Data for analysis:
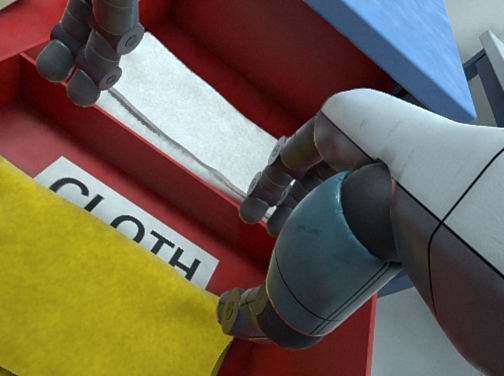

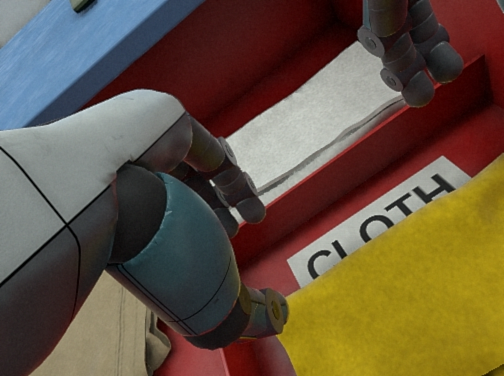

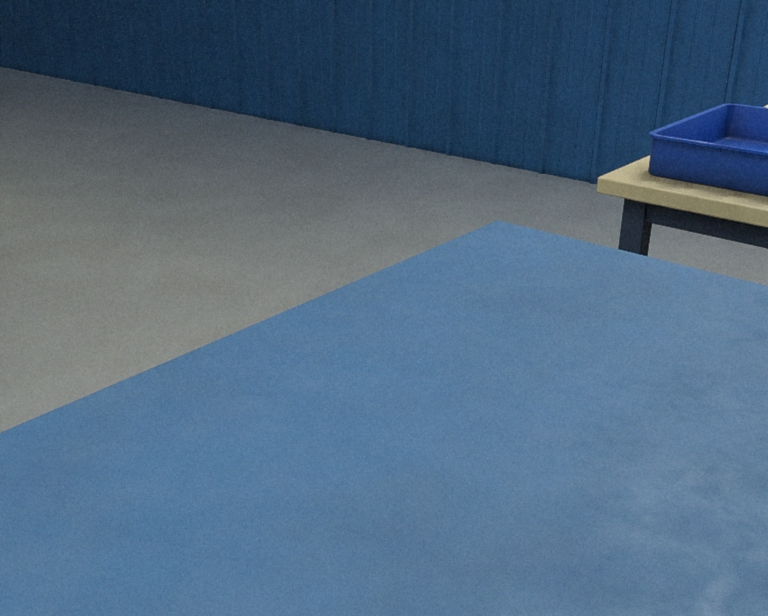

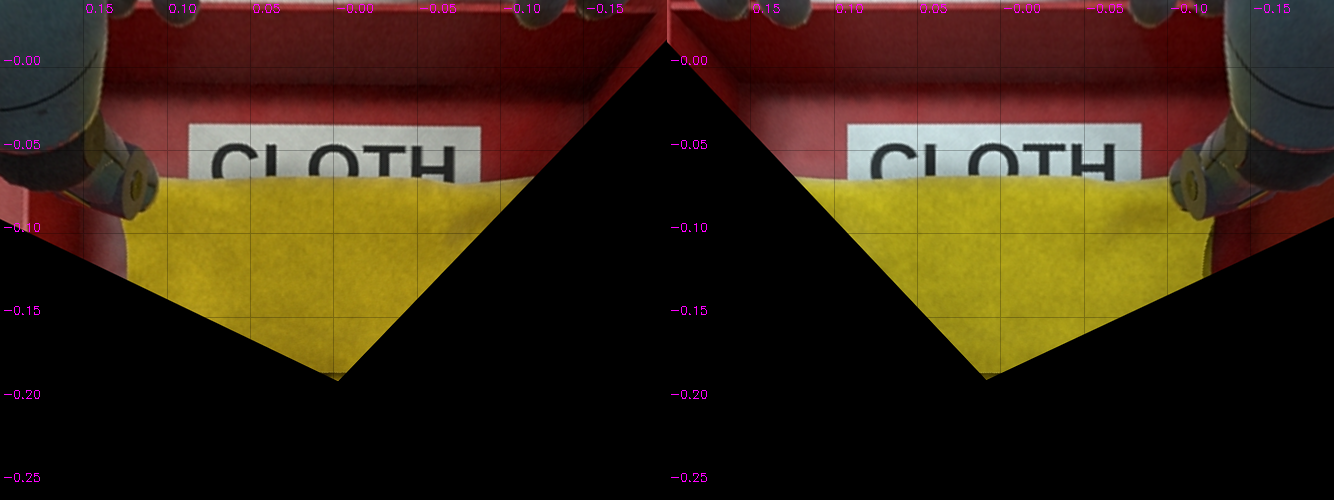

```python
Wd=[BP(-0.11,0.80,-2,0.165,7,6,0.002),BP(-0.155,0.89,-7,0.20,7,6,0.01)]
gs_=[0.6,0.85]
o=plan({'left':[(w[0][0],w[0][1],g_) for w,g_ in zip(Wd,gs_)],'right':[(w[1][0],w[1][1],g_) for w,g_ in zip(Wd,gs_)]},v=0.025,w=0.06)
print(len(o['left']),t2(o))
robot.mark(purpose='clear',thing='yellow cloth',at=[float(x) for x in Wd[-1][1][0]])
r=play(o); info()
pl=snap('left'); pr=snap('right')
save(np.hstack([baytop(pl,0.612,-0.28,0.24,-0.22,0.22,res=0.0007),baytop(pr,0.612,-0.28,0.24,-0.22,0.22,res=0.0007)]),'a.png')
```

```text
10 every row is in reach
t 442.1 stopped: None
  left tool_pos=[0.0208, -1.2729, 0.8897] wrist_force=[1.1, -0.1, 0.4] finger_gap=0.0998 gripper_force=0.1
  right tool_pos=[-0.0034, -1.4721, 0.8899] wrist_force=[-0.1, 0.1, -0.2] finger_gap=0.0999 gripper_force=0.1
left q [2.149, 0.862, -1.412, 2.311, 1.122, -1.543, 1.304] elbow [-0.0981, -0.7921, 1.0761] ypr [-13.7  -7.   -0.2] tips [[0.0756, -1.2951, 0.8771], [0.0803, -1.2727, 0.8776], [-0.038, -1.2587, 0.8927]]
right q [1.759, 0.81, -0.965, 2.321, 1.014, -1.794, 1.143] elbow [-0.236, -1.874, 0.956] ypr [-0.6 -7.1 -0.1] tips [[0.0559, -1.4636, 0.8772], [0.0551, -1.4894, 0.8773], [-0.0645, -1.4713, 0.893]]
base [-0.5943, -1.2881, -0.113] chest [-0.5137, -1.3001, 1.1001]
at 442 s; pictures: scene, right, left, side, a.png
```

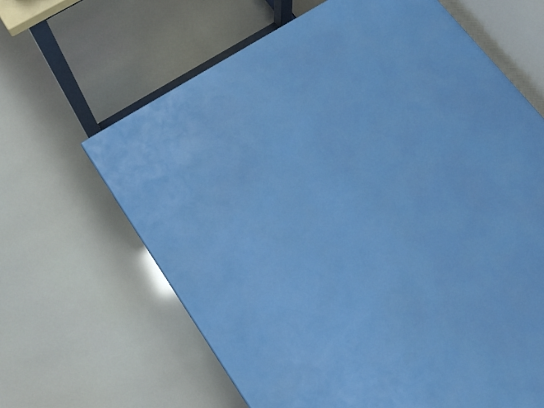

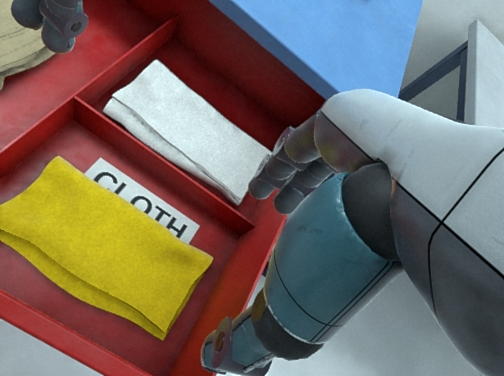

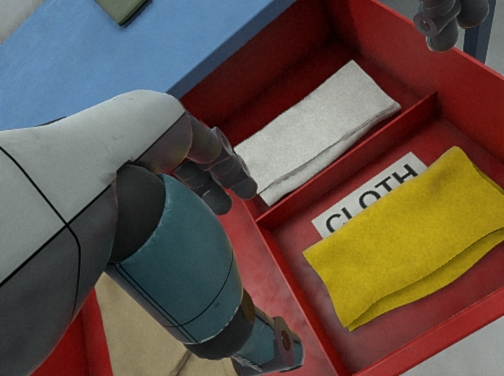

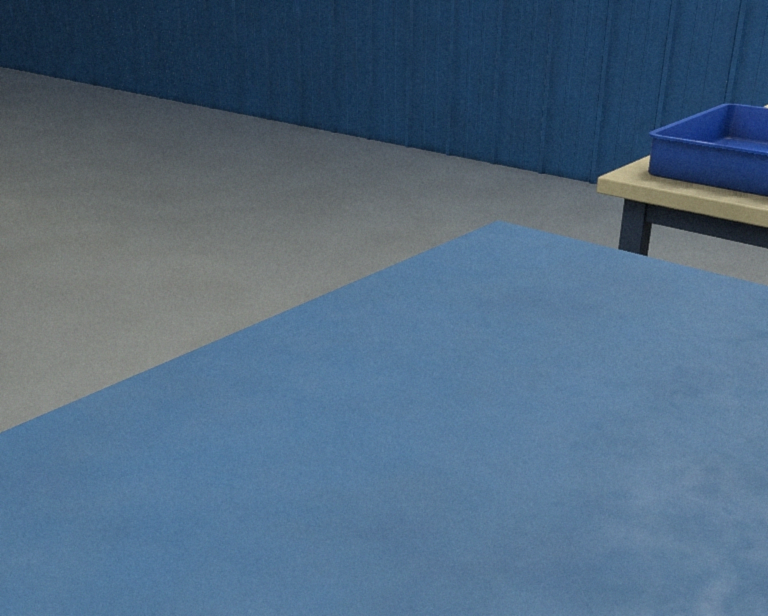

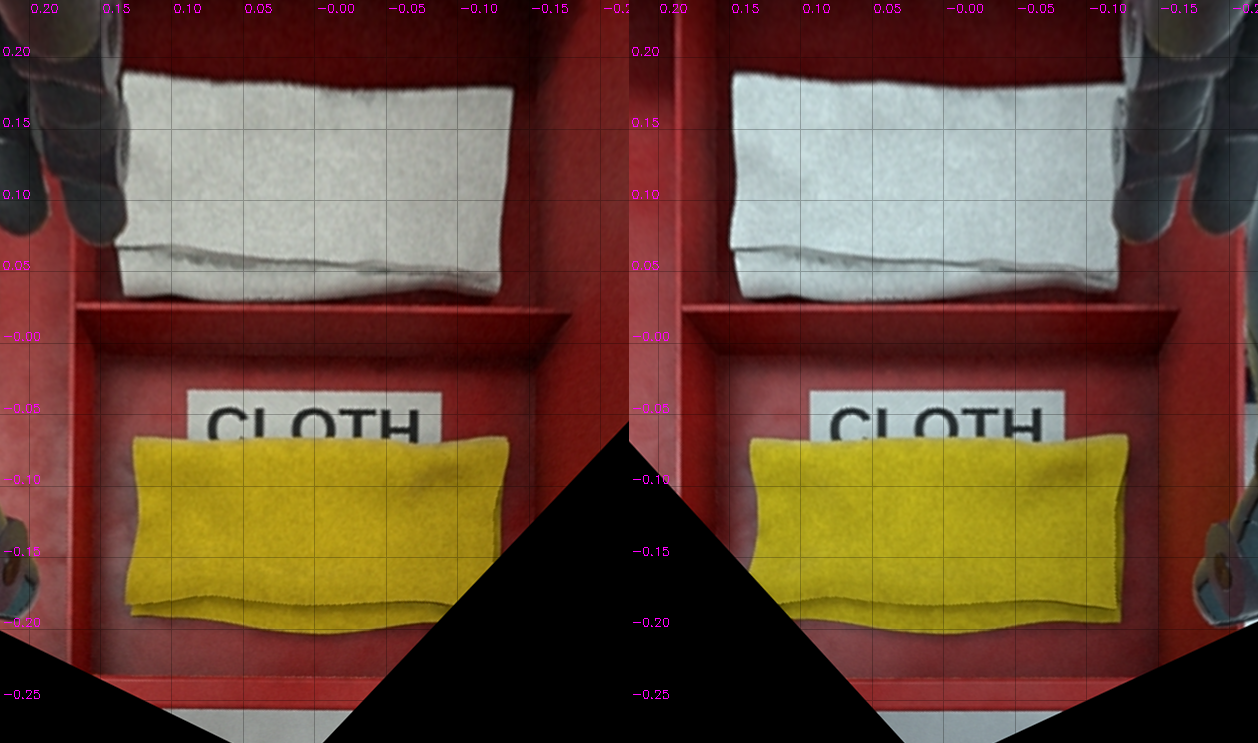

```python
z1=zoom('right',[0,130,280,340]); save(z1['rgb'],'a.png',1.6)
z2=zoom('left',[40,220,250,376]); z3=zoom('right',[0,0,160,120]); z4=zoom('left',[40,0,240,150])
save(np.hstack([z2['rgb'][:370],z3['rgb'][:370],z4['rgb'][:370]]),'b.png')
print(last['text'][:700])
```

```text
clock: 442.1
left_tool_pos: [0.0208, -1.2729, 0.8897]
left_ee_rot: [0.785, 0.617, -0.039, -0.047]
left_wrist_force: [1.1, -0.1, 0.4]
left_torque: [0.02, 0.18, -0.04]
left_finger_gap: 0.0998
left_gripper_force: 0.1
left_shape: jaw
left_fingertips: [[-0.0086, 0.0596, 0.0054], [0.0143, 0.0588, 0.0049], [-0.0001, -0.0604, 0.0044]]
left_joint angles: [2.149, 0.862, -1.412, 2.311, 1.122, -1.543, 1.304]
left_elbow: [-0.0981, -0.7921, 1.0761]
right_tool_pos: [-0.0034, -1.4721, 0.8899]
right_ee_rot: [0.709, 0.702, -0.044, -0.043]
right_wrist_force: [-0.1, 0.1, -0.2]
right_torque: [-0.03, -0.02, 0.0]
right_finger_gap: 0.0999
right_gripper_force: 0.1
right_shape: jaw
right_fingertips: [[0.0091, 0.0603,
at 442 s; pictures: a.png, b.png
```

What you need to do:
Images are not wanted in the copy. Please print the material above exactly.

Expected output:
```python
Wd=[BP(-0.11,0.80,-2,0.165,7,6,0.002),BP(-0.155,0.89,-7,0.20,7,6,0.01)]
gs_=[0.6,0.85]
o=plan({'left':[(w[0][0],w[0][1],g_) for w,g_ in zip(Wd,gs_)],'right':[(w[1][0],w[1][1],g_) for w,g_ in zip(Wd,gs_)]},v=0.025,w=0.06)
print(len(o['left']),t2(o))
robot.mark(purpose='clear',thing='yellow cloth',at=[float(x) for x in Wd[-1][1][0]])
r=play(o); info()
pl=snap('left'); pr=snap('right')
save(np.hstack([baytop(pl,0.612,-0.28,0.24,-0.22,0.22,res=0.0007),baytop(pr,0.612,-0.28,0.24,-0.22,0.22,res=0.0007)]),'a.png')
```

```text
10 every row is in reach
t 442.1 stopped: None
  left tool_pos=[0.0208, -1.2729, 0.8897] wrist_force=[1.1, -0.1, 0.4] finger_gap=0.0998 gripper_force=0.1
  right tool_pos=[-0.0034, -1.4721, 0.8899] wrist_force=[-0.1, 0.1, -0.2] finger_gap=0.0999 gripper_force=0.1
left q [2.149, 0.862, -1.412, 2.311, 1.122, -1.543, 1.304] elbow [-0.0981, -0.7921, 1.0761] ypr [-13.7  -7.   -0.2] tips [[0.0756, -1.2951, 0.8771], [0.0803, -1.2727, 0.8776], [-0.038, -1.2587, 0.8927]]
right q [1.759, 0.81, -0.965, 2.321, 1.014, -1.794, 1.143] elbow [-0.236, -1.874, 0.956] ypr [-0.6 -7.1 -0.1] tips [[0.0559, -1.4636, 0.8772], [0.0551, -1.4894, 0.8773], [-0.0645, -1.4713, 0.893]]
base [-0.5943, -1.2881, -0.113] chest [-0.5137, -1.3001, 1.1001]
at 442 s; pictures: scene, right, left, side, a.png
```






```python
z1=zoom('right',[0,130,280,340]); save(z1['rgb'],'a.png',1.6)
z2=zoom('left',[40,220,250,376]); z3=zoom('right',[0,0,160,120]); z4=zoom('left',[40,0,240,150])
save(np.hstack([z2['rgb'][:370],z3['rgb'][:370],z4['rgb'][:370]]),'b.png')
print(last['text'][:700])
```

```text
clock: 442.1
left_tool_pos: [0.0208, -1.2729, 0.8897]
left_ee_rot: [0.785, 0.617, -0.039, -0.047]
left_wrist_force: [1.1, -0.1, 0.4]
left_torque: [0.02, 0.18, -0.04]
left_finger_gap: 0.0998
left_gripper_force: 0.1
left_shape: jaw
left_fingertips: [[-0.0086, 0.0596, 0.0054], [0.0143, 0.0588, 0.0049], [-0.0001, -0.0604, 0.0044]]
left_joint angles: [2.149, 0.862, -1.412, 2.311, 1.122, -1.543, 1.304]
left_elbow: [-0.0981, -0.7921, 1.0761]
right_tool_pos: [-0.0034, -1.4721, 0.8899]
right_ee_rot: [0.709, 0.702, -0.044, -0.043]
right_wrist_force: [-0.1, 0.1, -0.2]
right_torque: [-0.03, -0.02, 0.0]
right_finger_gap: 0.0999
right_gripper_force: 0.1
right_shape: jaw
right_fingertips: [[0.0091, 0.0603,
at 442 s; pictures: a.png, b.png
```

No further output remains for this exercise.